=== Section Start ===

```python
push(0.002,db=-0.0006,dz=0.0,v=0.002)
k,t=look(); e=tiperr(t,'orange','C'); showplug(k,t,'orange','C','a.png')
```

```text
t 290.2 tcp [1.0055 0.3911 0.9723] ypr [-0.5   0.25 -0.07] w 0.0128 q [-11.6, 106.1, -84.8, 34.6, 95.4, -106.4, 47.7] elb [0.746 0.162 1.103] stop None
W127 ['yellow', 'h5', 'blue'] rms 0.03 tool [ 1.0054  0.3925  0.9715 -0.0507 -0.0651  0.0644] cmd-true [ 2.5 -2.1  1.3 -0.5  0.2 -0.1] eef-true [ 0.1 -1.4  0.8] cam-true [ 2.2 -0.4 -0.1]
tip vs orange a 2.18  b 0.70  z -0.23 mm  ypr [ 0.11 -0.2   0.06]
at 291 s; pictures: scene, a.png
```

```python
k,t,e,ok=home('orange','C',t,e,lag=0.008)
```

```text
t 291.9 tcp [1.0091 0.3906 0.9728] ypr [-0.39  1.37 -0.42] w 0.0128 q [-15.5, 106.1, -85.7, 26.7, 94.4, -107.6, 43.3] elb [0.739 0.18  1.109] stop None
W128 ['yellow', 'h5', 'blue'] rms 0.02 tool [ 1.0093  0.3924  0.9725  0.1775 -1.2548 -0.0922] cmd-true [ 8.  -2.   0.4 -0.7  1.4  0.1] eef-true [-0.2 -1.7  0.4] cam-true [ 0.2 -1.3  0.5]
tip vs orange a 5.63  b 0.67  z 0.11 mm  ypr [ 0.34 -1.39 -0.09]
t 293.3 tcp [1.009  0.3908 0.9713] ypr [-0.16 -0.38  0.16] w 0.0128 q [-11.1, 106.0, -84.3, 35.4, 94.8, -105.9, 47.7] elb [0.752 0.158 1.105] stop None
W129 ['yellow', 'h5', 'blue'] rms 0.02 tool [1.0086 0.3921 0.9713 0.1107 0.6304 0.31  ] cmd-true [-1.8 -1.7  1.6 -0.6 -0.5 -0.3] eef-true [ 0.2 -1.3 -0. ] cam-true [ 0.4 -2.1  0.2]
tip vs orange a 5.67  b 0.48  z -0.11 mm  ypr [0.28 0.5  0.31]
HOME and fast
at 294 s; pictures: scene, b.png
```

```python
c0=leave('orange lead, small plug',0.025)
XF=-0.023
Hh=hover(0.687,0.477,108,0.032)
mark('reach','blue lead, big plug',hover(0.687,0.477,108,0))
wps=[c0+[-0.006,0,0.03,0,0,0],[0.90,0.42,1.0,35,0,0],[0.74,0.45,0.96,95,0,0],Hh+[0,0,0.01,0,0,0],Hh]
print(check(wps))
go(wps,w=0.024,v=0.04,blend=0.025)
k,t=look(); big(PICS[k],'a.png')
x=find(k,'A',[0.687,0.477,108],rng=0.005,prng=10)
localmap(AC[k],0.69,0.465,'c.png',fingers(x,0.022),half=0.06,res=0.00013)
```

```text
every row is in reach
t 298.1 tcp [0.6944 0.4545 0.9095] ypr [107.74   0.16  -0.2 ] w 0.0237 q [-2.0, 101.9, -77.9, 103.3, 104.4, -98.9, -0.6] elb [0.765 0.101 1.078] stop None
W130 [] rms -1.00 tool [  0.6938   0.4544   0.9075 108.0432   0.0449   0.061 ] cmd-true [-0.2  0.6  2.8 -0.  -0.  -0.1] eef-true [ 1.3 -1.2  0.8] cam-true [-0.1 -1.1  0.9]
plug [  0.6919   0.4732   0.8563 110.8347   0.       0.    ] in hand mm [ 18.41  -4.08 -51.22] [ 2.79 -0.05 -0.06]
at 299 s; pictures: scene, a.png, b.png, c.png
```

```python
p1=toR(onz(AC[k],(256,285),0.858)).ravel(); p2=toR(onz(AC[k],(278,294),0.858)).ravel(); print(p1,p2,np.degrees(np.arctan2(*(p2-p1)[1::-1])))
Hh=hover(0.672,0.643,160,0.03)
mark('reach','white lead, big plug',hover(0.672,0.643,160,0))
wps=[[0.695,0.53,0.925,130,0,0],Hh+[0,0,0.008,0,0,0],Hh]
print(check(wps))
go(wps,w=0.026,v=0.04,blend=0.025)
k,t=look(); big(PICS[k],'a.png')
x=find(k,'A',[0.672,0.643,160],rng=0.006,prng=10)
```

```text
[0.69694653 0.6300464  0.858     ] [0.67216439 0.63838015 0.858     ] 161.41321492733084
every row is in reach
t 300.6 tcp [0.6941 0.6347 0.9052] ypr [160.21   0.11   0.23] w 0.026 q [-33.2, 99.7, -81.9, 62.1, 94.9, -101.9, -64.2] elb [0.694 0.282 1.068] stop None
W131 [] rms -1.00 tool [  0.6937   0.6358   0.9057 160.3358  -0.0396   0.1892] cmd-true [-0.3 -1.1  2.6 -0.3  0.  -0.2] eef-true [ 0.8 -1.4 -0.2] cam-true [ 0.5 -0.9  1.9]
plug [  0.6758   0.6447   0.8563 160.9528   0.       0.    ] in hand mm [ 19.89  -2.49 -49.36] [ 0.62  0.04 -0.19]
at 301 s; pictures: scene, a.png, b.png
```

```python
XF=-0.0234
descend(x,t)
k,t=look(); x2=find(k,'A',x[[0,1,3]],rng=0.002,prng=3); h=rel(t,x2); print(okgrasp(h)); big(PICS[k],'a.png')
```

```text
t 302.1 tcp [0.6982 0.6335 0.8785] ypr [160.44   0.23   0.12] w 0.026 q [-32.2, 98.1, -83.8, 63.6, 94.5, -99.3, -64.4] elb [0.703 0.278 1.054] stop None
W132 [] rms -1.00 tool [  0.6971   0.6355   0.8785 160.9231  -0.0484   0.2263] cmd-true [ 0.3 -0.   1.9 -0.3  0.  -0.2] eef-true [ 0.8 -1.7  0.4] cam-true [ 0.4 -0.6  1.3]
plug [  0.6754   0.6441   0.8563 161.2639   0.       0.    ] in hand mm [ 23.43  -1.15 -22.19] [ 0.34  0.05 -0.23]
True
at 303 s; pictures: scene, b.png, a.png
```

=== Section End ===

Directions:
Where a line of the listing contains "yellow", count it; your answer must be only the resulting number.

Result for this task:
3